Nearly 20 years since their last animated feature, The Piano Tuner of Earthquakes (2005), graced screens, twin filmmakers The Brothers Quay — Stephen and Timothy Quay — have premiered a new full-length feat at the Venice International Film Festival. Sanatorium Under the Sign of the Hourglass is a stop-motion/live-action feature inspired by the works of Jewish-Polish author and artist Bruno Schulz. The Quays’ acclaimed short Street of Crocodiles (1986) was also based on a story by Schulz.
The film is a co-production between studios in the U.K., Poland and Germany, written and directed by the Quays.

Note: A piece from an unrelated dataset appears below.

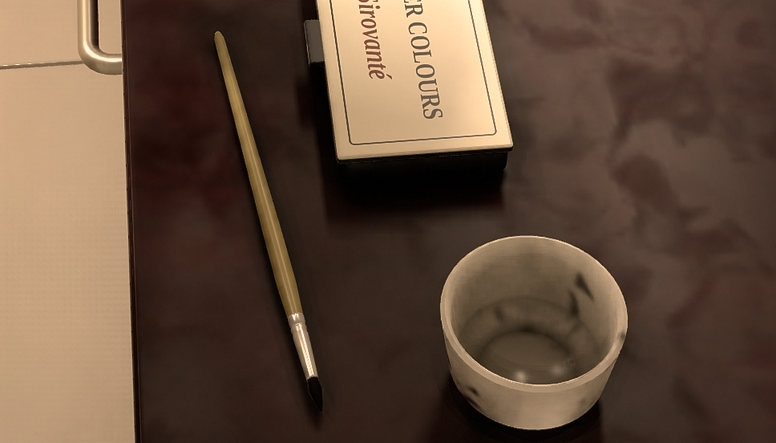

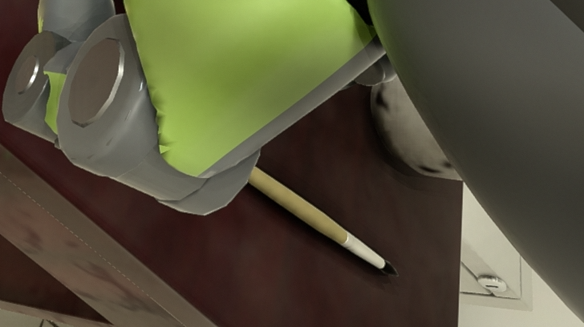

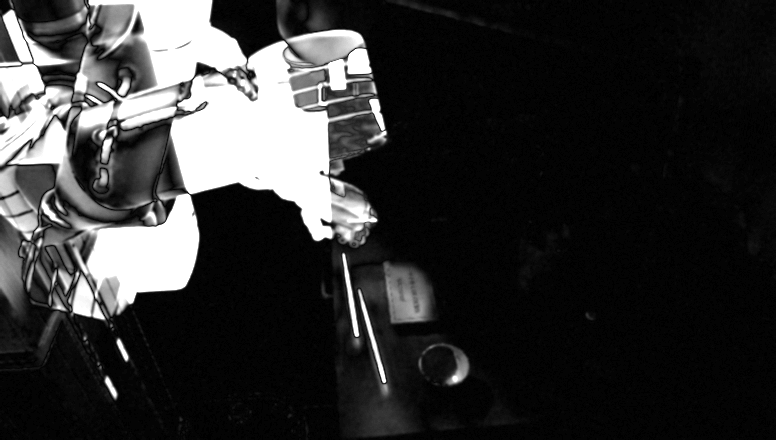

Producing studios are Koninck Studios Galicia (producer Lucie Conrad) and IKH Pictures Production (Izabella Kiszka-Hoflik); co-producers are The Match Factory (handling worldwide sales) and the Adam Mickiewicz Institute; presented by the British Film Institute in association with Telewizja Polska with the support of Medienboard Berlin Brandenburg.
Synopsis: A ghostly train journey on a forgotten branch line transports a son, Jozef, visiting his dying Father in a remote Galician Sanatorium. Upon arrival Jozef finds the Sanatorium entirely moribund and run by a dubious Doctor Gotard who tells him that his father’s death, the death that has struck him in his country has not yet occurred, and that here they are always late by a certain interval of time of which the length cannot be defined. Jozef will come to realize that the Sanatorium is a floating world halfway between sleep and wakefulness and that time and events cannot be measured in any tangible form.
“In our film, the Sanatorium is one vast, mysterious realm that Józef tries to navigate and ends up submitting to,” the brothers told Variety in a new interview. “He will find his father, then lose him in a dream. Józef himself will become multiple; one will die, another will be condemned to wander endlessly the Sanatorium’s corridors and the last one will board the very same train he arrived on.”
The Quays pulled from the texts of Schulz’s Sanatorium, The Comet and The Republic of Dreams. They also sought to maintain the author’s voice by producing the film entirely in the Polish language. The cast features Tadeusz Janiszewski, Wioletta Kopańska, Andrzej Kłak, Zenaida Yanowsky and Allison Bell.
“This new feature is secretly, if not entirely, dedicated to his ‘J’: Józefina Szelińska, whom [Schulz had] been engaged to but never married,” the filmmakers share in the interview. “Beyond all his slow accumulations of stories was the inevitable ruthless end to his life in that little town of Drohobycz that he hardly ever left. That grief we hold to this day and still see in every sentence of his work.”
Schulz was murdered by a Gestapo officer in 1942 while walking through the Drohobycz Ghetto; the town is located in modern-day Ukraine.